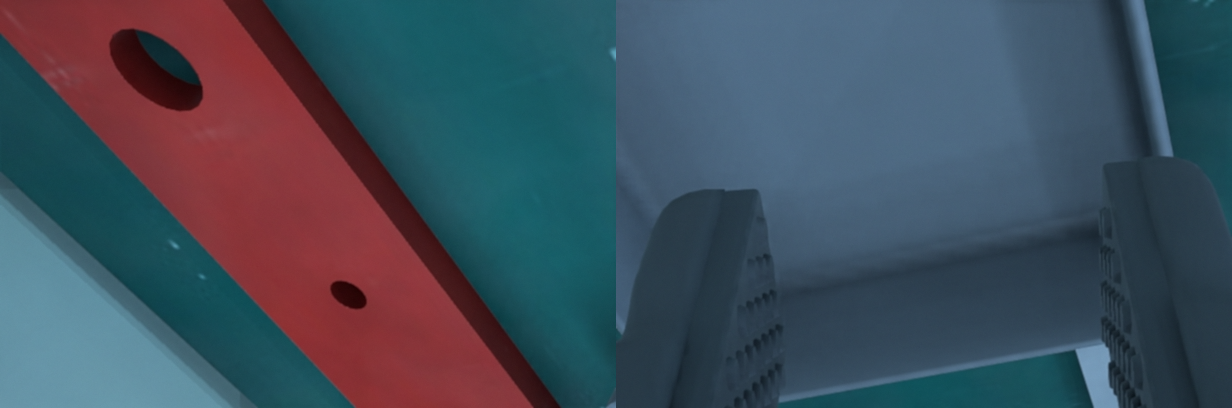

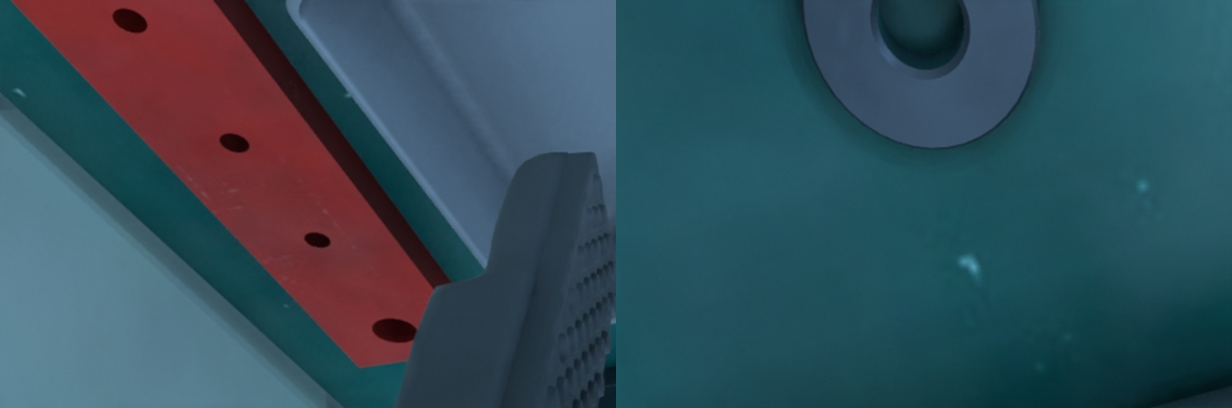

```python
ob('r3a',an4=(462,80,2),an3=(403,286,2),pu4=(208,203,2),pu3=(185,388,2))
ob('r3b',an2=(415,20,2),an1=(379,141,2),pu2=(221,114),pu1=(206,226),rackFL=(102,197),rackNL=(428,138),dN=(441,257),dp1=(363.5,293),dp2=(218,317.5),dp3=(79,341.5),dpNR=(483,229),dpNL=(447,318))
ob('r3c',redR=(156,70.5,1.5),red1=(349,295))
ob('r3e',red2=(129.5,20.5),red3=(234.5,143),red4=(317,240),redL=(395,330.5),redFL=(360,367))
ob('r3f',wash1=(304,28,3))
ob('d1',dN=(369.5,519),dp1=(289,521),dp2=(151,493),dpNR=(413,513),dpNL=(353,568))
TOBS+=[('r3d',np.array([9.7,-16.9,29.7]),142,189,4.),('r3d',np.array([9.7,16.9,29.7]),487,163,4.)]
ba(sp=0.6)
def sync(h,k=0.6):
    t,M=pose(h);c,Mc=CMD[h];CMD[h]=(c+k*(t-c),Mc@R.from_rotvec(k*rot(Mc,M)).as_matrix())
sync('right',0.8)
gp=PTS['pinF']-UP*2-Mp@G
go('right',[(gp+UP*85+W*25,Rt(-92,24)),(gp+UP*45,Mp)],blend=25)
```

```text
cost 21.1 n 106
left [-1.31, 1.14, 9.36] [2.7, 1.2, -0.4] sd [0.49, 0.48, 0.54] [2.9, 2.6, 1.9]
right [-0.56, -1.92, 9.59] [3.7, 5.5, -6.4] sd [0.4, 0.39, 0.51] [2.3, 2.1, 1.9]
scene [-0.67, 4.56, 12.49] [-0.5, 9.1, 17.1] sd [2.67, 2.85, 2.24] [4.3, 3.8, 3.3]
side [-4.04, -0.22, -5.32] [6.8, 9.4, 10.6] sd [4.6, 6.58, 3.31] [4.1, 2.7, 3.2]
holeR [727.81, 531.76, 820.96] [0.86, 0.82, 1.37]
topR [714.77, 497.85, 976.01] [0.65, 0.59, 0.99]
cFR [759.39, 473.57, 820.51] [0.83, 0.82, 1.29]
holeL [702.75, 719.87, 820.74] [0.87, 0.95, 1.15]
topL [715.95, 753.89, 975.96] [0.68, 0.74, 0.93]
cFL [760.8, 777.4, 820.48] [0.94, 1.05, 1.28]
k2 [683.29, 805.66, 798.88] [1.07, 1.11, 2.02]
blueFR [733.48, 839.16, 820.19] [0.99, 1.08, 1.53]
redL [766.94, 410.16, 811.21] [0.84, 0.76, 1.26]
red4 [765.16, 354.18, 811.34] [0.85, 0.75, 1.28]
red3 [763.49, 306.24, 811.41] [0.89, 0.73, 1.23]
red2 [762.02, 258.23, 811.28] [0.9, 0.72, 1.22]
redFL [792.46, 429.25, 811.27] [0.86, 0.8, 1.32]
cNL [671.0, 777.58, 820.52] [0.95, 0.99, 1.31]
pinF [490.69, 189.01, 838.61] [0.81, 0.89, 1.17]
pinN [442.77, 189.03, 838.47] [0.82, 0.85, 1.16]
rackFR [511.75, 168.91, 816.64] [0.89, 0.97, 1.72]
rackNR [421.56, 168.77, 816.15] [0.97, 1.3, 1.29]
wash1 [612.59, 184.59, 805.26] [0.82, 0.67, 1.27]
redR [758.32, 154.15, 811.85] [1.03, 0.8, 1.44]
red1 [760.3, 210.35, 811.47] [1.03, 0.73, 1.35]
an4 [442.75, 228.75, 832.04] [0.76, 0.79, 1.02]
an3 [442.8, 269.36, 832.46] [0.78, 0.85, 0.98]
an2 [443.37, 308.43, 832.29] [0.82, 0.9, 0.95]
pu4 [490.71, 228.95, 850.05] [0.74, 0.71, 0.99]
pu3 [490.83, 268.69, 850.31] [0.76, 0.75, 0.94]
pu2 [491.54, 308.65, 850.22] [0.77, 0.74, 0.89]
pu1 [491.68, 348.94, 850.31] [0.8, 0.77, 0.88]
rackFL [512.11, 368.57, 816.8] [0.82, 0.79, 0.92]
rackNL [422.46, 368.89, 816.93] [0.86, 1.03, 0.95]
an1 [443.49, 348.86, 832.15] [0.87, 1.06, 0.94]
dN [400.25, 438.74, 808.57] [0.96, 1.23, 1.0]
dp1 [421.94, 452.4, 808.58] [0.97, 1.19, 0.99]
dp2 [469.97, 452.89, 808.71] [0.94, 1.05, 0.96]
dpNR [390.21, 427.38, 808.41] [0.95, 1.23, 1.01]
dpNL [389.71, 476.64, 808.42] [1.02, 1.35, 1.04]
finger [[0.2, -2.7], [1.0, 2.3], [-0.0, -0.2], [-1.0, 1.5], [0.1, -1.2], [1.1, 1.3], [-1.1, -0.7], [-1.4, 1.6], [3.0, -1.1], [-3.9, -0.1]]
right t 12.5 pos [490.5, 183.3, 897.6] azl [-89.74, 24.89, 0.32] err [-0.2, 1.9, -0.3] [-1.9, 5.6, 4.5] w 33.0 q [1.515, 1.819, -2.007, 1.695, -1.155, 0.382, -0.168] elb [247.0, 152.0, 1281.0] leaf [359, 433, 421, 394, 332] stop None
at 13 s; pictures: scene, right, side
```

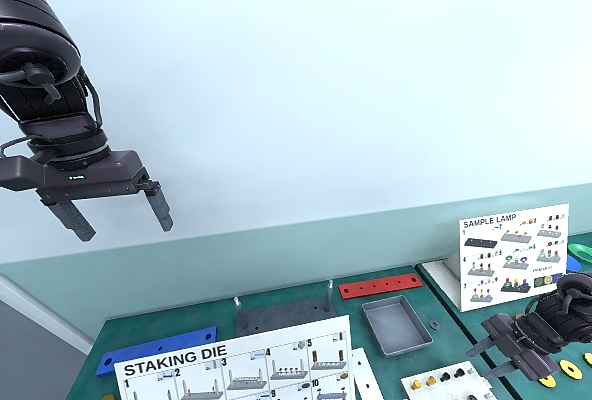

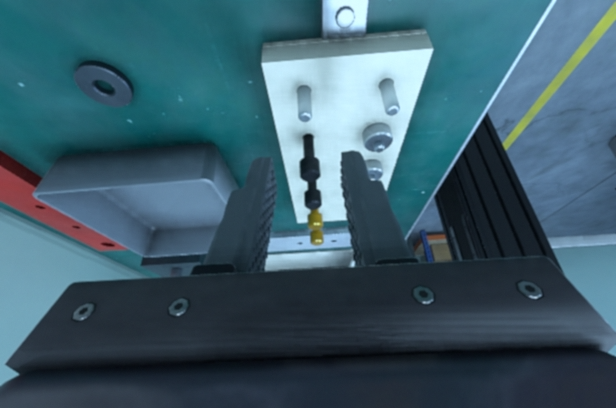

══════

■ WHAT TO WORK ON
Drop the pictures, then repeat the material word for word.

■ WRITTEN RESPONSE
```python
ob('r3a',an4=(462,80,2),an3=(403,286,2),pu4=(208,203,2),pu3=(185,388,2))
ob('r3b',an2=(415,20,2),an1=(379,141,2),pu2=(221,114),pu1=(206,226),rackFL=(102,197),rackNL=(428,138),dN=(441,257),dp1=(363.5,293),dp2=(218,317.5),dp3=(79,341.5),dpNR=(483,229),dpNL=(447,318))
ob('r3c',redR=(156,70.5,1.5),red1=(349,295))
ob('r3e',red2=(129.5,20.5),red3=(234.5,143),red4=(317,240),redL=(395,330.5),redFL=(360,367))
ob('r3f',wash1=(304,28,3))
ob('d1',dN=(369.5,519),dp1=(289,521),dp2=(151,493),dpNR=(413,513),dpNL=(353,568))
TOBS+=[('r3d',np.array([9.7,-16.9,29.7]),142,189,4.),('r3d',np.array([9.7,16.9,29.7]),487,163,4.)]
ba(sp=0.6)
def sync(h,k=0.6):
    t,M=pose(h);c,Mc=CMD[h];CMD[h]=(c+k*(t-c),Mc@R.from_rotvec(k*rot(Mc,M)).as_matrix())
sync('right',0.8)
gp=PTS['pinF']-UP*2-Mp@G
go('right',[(gp+UP*85+W*25,Rt(-92,24)),(gp+UP*45,Mp)],blend=25)
```

```text
cost 21.1 n 106
left [-1.31, 1.14, 9.36] [2.7, 1.2, -0.4] sd [0.49, 0.48, 0.54] [2.9, 2.6, 1.9]
right [-0.56, -1.92, 9.59] [3.7, 5.5, -6.4] sd [0.4, 0.39, 0.51] [2.3, 2.1, 1.9]
scene [-0.67, 4.56, 12.49] [-0.5, 9.1, 17.1] sd [2.67, 2.85, 2.24] [4.3, 3.8, 3.3]
side [-4.04, -0.22, -5.32] [6.8, 9.4, 10.6] sd [4.6, 6.58, 3.31] [4.1, 2.7, 3.2]
holeR [727.81, 531.76, 820.96] [0.86, 0.82, 1.37]
topR [714.77, 497.85, 976.01] [0.65, 0.59, 0.99]
cFR [759.39, 473.57, 820.51] [0.83, 0.82, 1.29]
holeL [702.75, 719.87, 820.74] [0.87, 0.95, 1.15]
topL [715.95, 753.89, 975.96] [0.68, 0.74, 0.93]
cFL [760.8, 777.4, 820.48] [0.94, 1.05, 1.28]
k2 [683.29, 805.66, 798.88] [1.07, 1.11, 2.02]
blueFR [733.48, 839.16, 820.19] [0.99, 1.08, 1.53]
redL [766.94, 410.16, 811.21] [0.84, 0.76, 1.26]
red4 [765.16, 354.18, 811.34] [0.85, 0.75, 1.28]
red3 [763.49, 306.24, 811.41] [0.89, 0.73, 1.23]
red2 [762.02, 258.23, 811.28] [0.9, 0.72, 1.22]
redFL [792.46, 429.25, 811.27] [0.86, 0.8, 1.32]
cNL [671.0, 777.58, 820.52] [0.95, 0.99, 1.31]
pinF [490.69, 189.01, 838.61] [0.81, 0.89, 1.17]
pinN [442.77, 189.03, 838.47] [0.82, 0.85, 1.16]
rackFR [511.75, 168.91, 816.64] [0.89, 0.97, 1.72]
rackNR [421.56, 168.77, 816.15] [0.97, 1.3, 1.29]
wash1 [612.59, 184.59, 805.26] [0.82, 0.67, 1.27]
redR [758.32, 154.15, 811.85] [1.03, 0.8, 1.44]
red1 [760.3, 210.35, 811.47] [1.03, 0.73, 1.35]
an4 [442.75, 228.75, 832.04] [0.76, 0.79, 1.02]
an3 [442.8, 269.36, 832.46] [0.78, 0.85, 0.98]
an2 [443.37, 308.43, 832.29] [0.82, 0.9, 0.95]
pu4 [490.71, 228.95, 850.05] [0.74, 0.71, 0.99]
pu3 [490.83, 268.69, 850.31] [0.76, 0.75, 0.94]
pu2 [491.54, 308.65, 850.22] [0.77, 0.74, 0.89]
pu1 [491.68, 348.94, 850.31] [0.8, 0.77, 0.88]
rackFL [512.11, 368.57, 816.8] [0.82, 0.79, 0.92]
rackNL [422.46, 368.89, 816.93] [0.86, 1.03, 0.95]
an1 [443.49, 348.86, 832.15] [0.87, 1.06, 0.94]
dN [400.25, 438.74, 808.57] [0.96, 1.23, 1.0]
dp1 [421.94, 452.4, 808.58] [0.97, 1.19, 0.99]
dp2 [469.97, 452.89, 808.71] [0.94, 1.05, 0.96]
dpNR [390.21, 427.38, 808.41] [0.95, 1.23, 1.01]
dpNL [389.71, 476.64, 808.42] [1.02, 1.35, 1.04]
finger [[0.2, -2.7], [1.0, 2.3], [-0.0, -0.2], [-1.0, 1.5], [0.1, -1.2], [1.1, 1.3], [-1.1, -0.7], [-1.4, 1.6], [3.0, -1.1], [-3.9, -0.1]]
right t 12.5 pos [490.5, 183.3, 897.6] azl [-89.74, 24.89, 0.32] err [-0.2, 1.9, -0.3] [-1.9, 5.6, 4.5] w 33.0 q [1.515, 1.819, -2.007, 1.695, -1.155, 0.382, -0.168] elb [247.0, 152.0, 1281.0] leaf [359, 433, 421, 394, 332] stop None
at 13 s; pictures: scene, right, side
```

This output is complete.